If you believe real-time capable systems are intrinsically safer, consider that these systems are still coded by humans in notations just as arcane as Java, and are subject to the usual average error rate of humans. A detailed case study from the field of medical software:

On March 21, 1986, an oilfield worker named Ray Cox was being irradiated for the ninth time at the East Texas Cancer Center in Tyler, Texas, for a tumour that had been removed from his back…

Inside the treatment room Cox was hit with a powerful shock. He knew from previous treatments this was not supposed to happen. He tried to get up. Not seeing or hearing him because of the broken communications between the rooms, the technician pushed the “p” key, meaning “proceed.” Cox was hit again. The treatment finally stopped when Cox stumbled to the door of the room and beat it with his fists…

Cox’s injury was similar to Jane Yarborough’s — a dime-sized dose of 16,000 to 15,000 rads. He was sent home but returned to the hospital a few weeks later spitting blood: the doctors diagnosed radiation overexposure. It later paralysed his left arm, both legs, his left vocal chord, and his diaphragm. He died nearly five months later…

The Therac-25’s software program, relatively crude by today’s standards, probably contained 101,000 lines of code.

A more recent example illustrates that the situation is not improving over the years. The Therac-25 software was probably subjected to much more rigorous testing than most corporate business systems ever have been.

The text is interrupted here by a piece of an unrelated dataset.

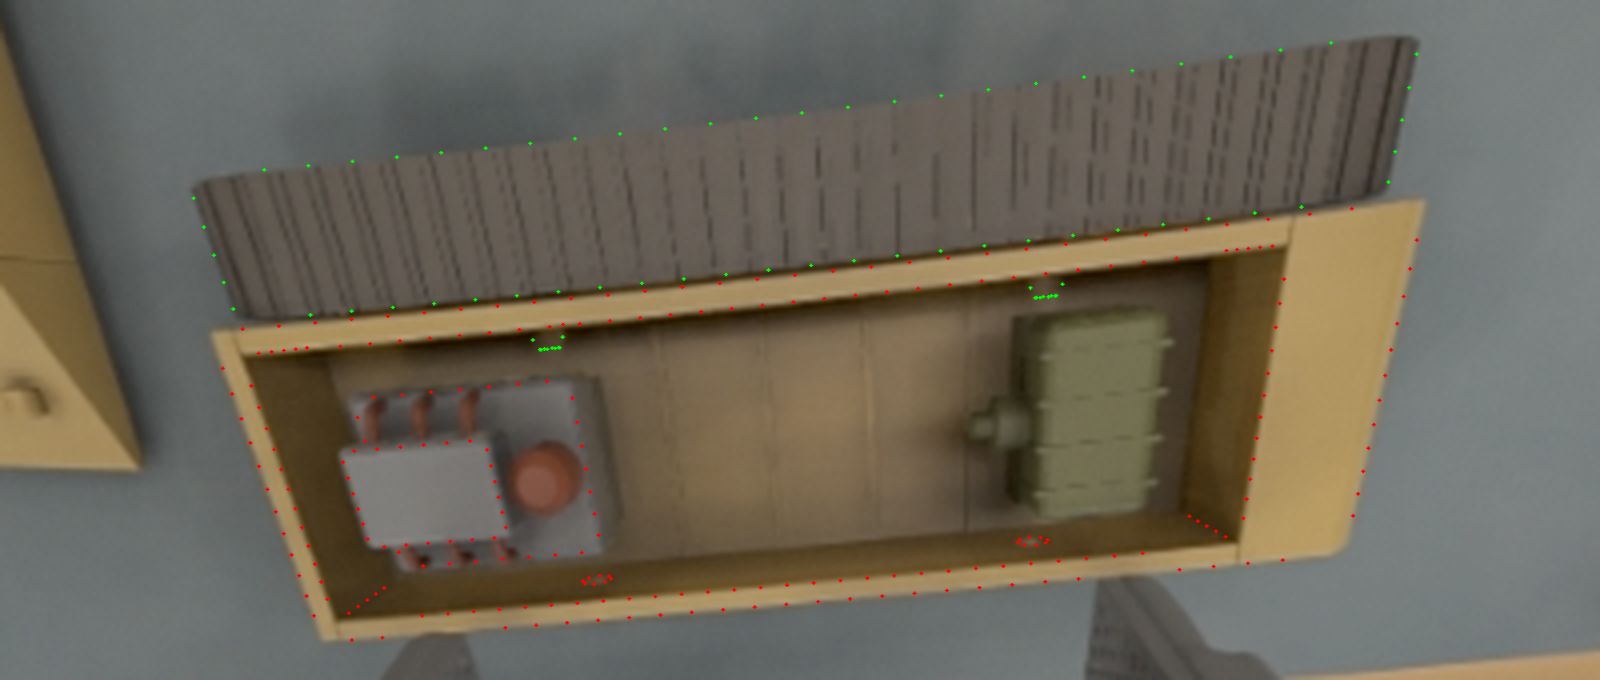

Large software systems consist of > 10,000,000 lines of code. Integrating systems beyond company boundaries via web services is becoming increasingly common, leading to ultra-large scale systems involving billions of lines of code, and to a quasi-infinite number of usage scenarios that are never tested. As I am writing this post, the perfect example of the brittleness of deep web service supply chains in an ultra-large scale system comes along:

Scores of well-known websites have been unavailable for large parts of Thursday because of problems with Amazon’s web hosting service.

If a single line of code contains one decision, 10 million lines of code contain 10 million decisions. Re-writing 10 million lines of legacy software may resolve all existing errors – in the most optimistic scenario. At the same time it is an opportunity to introduce around 10 million new decisions that can potentially be wrong. Given that 1 unintended error per 500 lines of code is considered pretty good, that’s effectively a guarantee of 20,000 new sources of errors in a haystack of 10 million lines. Happy error hunting…

The sources of errors located in the most frequently executed lines of code are likely to be detected relatively quickly, the rest will remain as sleepers until the big day arrives. Yes, the error rate can theoretically be reduced to a very acceptable 1 error per 250,000 lines of code (500 times better) through the use of NASA-style quality assurance, but at more than 150 times the cost (around $1,000 per line of code) – any commercial enterprise attempting to emulate the approach would be broke in no time.

Unless software systems are constructed from the ground up based on a radically different set of new principles and notations, the quality of software will not improve in any substantial way. The problem with state-of-the-art-software is that its readability and understandability by humans decreases very quickly over time, due to poor notations and inadequate mechanisms for modularising specifications. But as highlighted above, the complexity of our systems is steadily going up, and so are the high-impact risks.

Even if all known errors in a piece of software are fixed, no one is able to verify how many new errors are introduced with these fixes. Errors in new software are unavoidable as long as humans are involved in the software creation process.

The opportunity for improvement of software quality lies in the introduction of techniques that allow software specifications to be simplified (modularised) and to be made easier to understand (improved notation) as part of fixing errors, and as part of gaining new insights about the system by observing and analysing its run-time behaviour.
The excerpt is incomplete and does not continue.